Two types of homomorphic encryption are described. Additive HE (e.g., Paillier) supports only ciphertext addition, is easy to implement, but suffers from high latency for large‑scale operations and cannot handle non‑linear functions such as sigmoid. Fully homomorphic encryption (FHE) based on lattice‑based schemes (BFV, CKKS) supports both addition and multiplication, offering higher throughput at the cost of larger latency. By designing algorithms that exploit FHE, one can achieve performance comparable to or better than additive HE while enabling richer computations.

An example shows FATE’s logistic‑regression training on heterogeneous data: matrix‑vector multiplication under HE can take 1.5 hours for a 4096×4096 matrix, whereas a custom FPGA implementation speeds this up 10×, and the proposed FHE‑based method reduces the same operation to under 2 seconds (a 10³‑fold improvement).

The article then proposes an FHE‑based federated computation model where a master DO generates a key pair, other DOs encrypt their data and upload ciphertexts, and the PS performs all computations on ciphertexts, returning only the final encrypted result to the master for decryption. Experiments on MNIST (11k × 197 features) and the Abalone dataset demonstrate training times of ~200 s/epoch and ~15 s/epoch respectively on an 8‑core CPU.

03. POSEIDON: Distributed FHE for Federated Learning

POSEIDON extends single‑key FHE by having each DO generate a share of the secret key, collaboratively forming a public key and jointly decrypting, which mitigates collusion risks. In a distributed mode, only ciphertext gradients are exchanged, preserving data locality. The system also supports key‑rotation via proxy re‑encryption, allowing a third party to hold a refreshed key without participating in the original key generation.

Experimental results from the POSEIDON paper show that with 10 DOs training an MLP on 2000 rows, one epoch completes in ~20 seconds.

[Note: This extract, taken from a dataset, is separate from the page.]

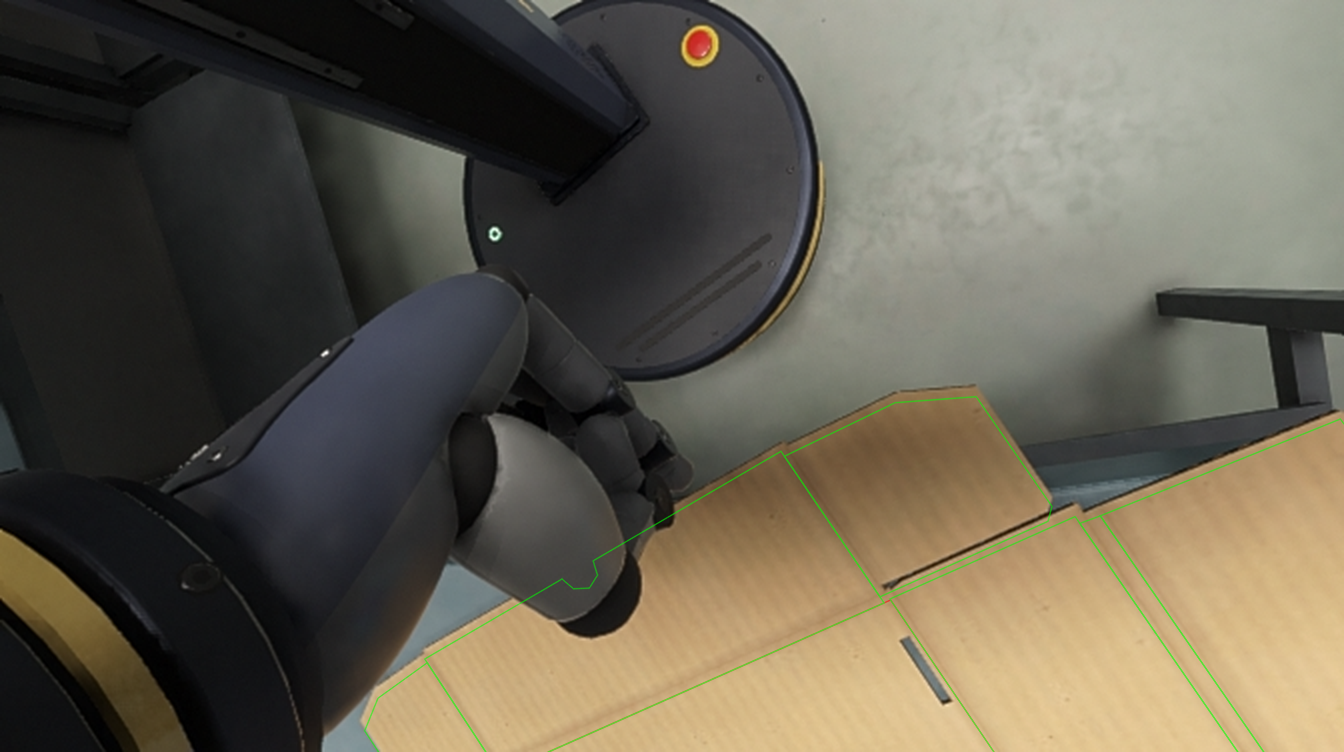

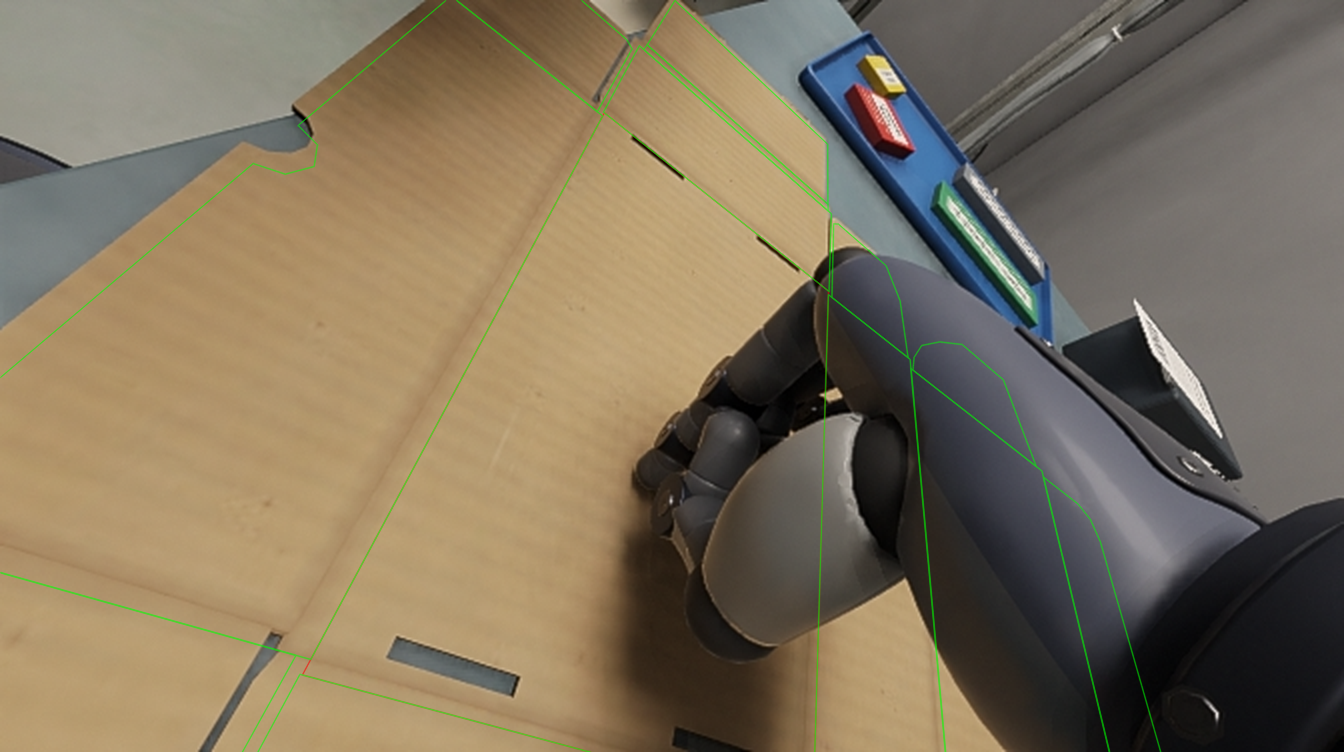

04. New Advances in Fully Homomorphic Encryption

The PEGASUS framework enhances FHE by enabling direct evaluation of non‑linear functions on ciphertexts (e.g., FHE.Enc(σ(x)) ) through input space discretization. While this approach incurs higher computational cost (0.5–1 s per evaluation), it eliminates extra communication rounds required by hybrid MPC‑HE solutions.

Hardware acceleration strategies are discussed to address FHE’s performance bottlenecks: AVX‑512 optimizations can cut NTT latency by ~50 %; GPU implementations achieve ~5 % of CPU runtime; FPGA designs can reduce NTT cost to <1 % of CPU time.

05. Topics and Outlook

The main research challenge is optimizing FHE performance, especially the costly number‑theoretic transform (NTT) operations. Potential solutions include leveraging AVX‑512, GPGPU, and FPGA accelerators. Future visions include offering Federated‑Learning‑as‑a‑Service (FLaaS) where powerful server‑side nodes handle heavy FHE computations while clients only perform key generation and encryption, possibly using PEGASUS for non‑linear operations.

Q&A Session

Questions addressed include the implementation of Alibaba’s FHE (based on Microsoft SEAL with performance optimizations), comparisons between fully and partially homomorphic encryption in FATE, network overhead of encrypted data transmission, and handling of non‑linear functions such as sigmoid, logarithm, and division within FHE.

The presentation concludes with thanks and an invitation to join the DataFunTalk community for further discussion.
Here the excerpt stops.